也許是他明目張胆喜歡小男生讓林霂深心裡莫名其妙多出點兒認同感,或者就是命運安排,反正回到濱海之後就那麼聯繫上了,後來又在同一個城市上大學,一來二去成了朋友。
今天顧原嘉邀約了一群人打著「給林少辦慶功宴」的幌子瞎聚,林霂深本來不想來,但他約了那麼多人,又實在不好駁他的面子。
「又換對象了啊?」林霂深盯著他旁邊的小男生看了會兒,笑著說:「你也不怕爛弟弟。」
「瞎說,我可都是正正經經談戀愛,只是愛上的人比較多。」顧原嘉白了他一眼,「倒是你,這幾年越來越沒有書香門第小少爺的樣子了!」
「我在外面還是根正苗紅好少年。」也就和顧原嘉在一起的時候嘴上不關門。
在別人面前從早裝到晚,面對朋友還要繃著,能把人憋死。
待了會兒陸陸續續有人上來敬酒,聚會畢竟是「林少慶功宴」,林霂深不好拒絕,來者不拒,兩個小時下來喝了不少,饒是這幾年酒量練得不錯也感覺有些暈。
實在喝不下之後林霂深找了個藉口去洗手間,打算先吐一輪。
名府挺大的,包間裡有洗手間,為了躲酒林霂深去了外面的,扶著牆走到走廊盡頭才看見洗手間。
忍著吐意剛抬手推門,門被從裡面拉開,林霂深手上一空差點撞進來人懷裡。
這人很高,比自己要高出七八厘米,林霂深視線平行只看到他淡紅的嘴唇。
「小心。
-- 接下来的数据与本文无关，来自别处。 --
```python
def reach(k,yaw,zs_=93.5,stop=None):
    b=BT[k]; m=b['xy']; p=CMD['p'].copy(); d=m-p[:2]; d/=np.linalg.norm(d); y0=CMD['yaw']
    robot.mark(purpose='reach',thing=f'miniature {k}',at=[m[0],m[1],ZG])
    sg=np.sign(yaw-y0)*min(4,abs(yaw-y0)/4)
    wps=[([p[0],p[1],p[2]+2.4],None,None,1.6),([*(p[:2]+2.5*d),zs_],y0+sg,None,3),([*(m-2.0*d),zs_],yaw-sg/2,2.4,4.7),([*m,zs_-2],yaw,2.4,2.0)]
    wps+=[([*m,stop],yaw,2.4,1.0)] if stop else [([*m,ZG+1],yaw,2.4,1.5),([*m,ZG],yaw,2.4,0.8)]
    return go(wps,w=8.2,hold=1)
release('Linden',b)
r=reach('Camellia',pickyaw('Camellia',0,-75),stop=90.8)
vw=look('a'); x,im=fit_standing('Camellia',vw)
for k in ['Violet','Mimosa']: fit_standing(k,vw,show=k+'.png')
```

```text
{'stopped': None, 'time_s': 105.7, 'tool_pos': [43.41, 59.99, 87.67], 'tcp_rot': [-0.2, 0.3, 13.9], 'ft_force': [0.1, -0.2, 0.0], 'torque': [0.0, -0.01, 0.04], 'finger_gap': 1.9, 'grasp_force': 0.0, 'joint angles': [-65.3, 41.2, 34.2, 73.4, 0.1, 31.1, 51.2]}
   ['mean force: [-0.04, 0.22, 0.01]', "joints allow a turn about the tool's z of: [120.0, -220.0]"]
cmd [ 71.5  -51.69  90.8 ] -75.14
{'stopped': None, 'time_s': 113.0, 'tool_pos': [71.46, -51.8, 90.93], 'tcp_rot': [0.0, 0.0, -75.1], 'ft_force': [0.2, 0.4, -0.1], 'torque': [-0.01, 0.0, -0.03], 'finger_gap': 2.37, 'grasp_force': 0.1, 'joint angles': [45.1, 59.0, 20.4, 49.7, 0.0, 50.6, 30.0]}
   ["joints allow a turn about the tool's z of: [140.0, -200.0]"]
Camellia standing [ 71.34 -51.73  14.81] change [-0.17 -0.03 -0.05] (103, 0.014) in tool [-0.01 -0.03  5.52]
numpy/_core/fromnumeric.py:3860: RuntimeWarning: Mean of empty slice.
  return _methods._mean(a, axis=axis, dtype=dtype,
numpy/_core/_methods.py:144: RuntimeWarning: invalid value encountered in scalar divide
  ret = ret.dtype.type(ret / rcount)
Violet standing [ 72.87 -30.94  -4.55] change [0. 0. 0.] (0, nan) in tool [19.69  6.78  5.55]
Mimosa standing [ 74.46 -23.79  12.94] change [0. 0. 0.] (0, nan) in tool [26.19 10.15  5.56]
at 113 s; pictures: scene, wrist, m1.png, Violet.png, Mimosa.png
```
」
他伸手撐住自己的肩,林霂深聽見聲音猛地一震,微微仰頭映入眼帘的是一張熟悉又陌生的臉。
今晚確實喝了不少,醉意朦朧里這張臉仿佛跨越兩個時空重合在一起,又重合得沒有那麼嚴絲合縫。
林霂深還在愣神,他後退一步勾起嘴角笑了笑,「好久不見。」
姜凌。
不,許熠禎。
七年多不見,他長高了,臉上的輪廓越見分明,像照著建模長的一樣,脫離了少年時期的稚嫩,侵略感明顯。
當初的寸頭也長長了,吹了個凌亂的三七分,倒是挺符合許大少的身份。
九月的天氣,他穿了件黑色綢質襯衣和西褲,領口隱約可見銀色的鎖骨鏈,和以前判若兩人的打扮讓林霂深懷疑今晚顧原嘉叫的都是假酒。
七年,從小混混到許家大少,他變多少都不奇怪。
「你誰?」林霂深皺眉看向他擋著不讓門關起來的手,「借過。」
許熠禎微微一笑,往旁邊讓了一步推開門讓他進去。
林霂深走到洗漱台前杵著,透過鏡子見他回頭過來,眼神暗沉盯著自己的後背看了會兒,輕聲說:「恭喜研究生畢業。」
林霂深沒回,打開水龍頭抄水撲在臉上,努力做到心如止水,還是有不該有的情緒蔓延上心頭。
不是念念不忘,只是年少時的荒唐在心裡被激起了漣漪。
這七年林霂深早把那幾個月仿佛煙花一樣的畫面拿出來在腦子裡嚼爛了,嚼得腦子、身體和心理一點點麻木,覺得那段日子就是一個讓人噁心的屁。